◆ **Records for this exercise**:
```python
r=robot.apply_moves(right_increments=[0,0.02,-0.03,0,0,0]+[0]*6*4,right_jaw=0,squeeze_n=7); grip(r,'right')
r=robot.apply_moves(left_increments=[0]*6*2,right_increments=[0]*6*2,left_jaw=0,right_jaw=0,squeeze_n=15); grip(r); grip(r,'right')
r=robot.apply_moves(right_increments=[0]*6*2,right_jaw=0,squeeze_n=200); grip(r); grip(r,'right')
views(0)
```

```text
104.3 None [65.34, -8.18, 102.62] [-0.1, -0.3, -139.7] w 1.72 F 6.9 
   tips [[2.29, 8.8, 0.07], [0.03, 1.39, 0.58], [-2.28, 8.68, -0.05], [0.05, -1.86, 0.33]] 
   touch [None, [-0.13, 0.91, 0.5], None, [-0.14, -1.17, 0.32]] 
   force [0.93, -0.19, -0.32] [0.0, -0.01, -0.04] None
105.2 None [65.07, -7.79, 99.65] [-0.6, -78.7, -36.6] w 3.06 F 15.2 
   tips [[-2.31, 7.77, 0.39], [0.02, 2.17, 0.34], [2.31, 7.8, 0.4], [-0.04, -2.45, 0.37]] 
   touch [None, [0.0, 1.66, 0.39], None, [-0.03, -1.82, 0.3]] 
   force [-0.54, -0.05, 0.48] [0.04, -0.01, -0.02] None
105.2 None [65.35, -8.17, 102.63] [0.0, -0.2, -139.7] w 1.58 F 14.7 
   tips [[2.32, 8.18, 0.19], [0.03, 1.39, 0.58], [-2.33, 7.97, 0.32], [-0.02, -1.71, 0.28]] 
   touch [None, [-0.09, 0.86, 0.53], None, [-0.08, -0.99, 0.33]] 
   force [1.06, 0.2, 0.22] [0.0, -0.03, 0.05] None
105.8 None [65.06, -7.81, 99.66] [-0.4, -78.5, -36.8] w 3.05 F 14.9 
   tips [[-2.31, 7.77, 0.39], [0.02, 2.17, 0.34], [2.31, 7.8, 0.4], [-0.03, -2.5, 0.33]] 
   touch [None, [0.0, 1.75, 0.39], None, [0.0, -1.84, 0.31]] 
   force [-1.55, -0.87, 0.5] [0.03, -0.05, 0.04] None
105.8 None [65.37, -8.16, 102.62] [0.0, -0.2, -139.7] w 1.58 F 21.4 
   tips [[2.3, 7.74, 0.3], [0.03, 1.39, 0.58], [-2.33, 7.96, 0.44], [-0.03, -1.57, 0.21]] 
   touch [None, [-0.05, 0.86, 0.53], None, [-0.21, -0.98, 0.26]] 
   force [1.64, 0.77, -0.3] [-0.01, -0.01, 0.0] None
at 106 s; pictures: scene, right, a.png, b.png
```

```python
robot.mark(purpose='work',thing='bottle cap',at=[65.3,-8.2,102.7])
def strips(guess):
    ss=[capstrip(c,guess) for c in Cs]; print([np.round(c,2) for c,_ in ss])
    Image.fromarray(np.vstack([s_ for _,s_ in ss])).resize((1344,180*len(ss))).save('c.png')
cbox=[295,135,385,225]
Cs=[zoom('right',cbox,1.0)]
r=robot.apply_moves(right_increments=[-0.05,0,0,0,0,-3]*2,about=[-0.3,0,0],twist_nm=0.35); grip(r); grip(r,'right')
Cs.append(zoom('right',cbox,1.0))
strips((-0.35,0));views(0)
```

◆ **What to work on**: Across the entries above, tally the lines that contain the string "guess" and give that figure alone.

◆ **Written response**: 2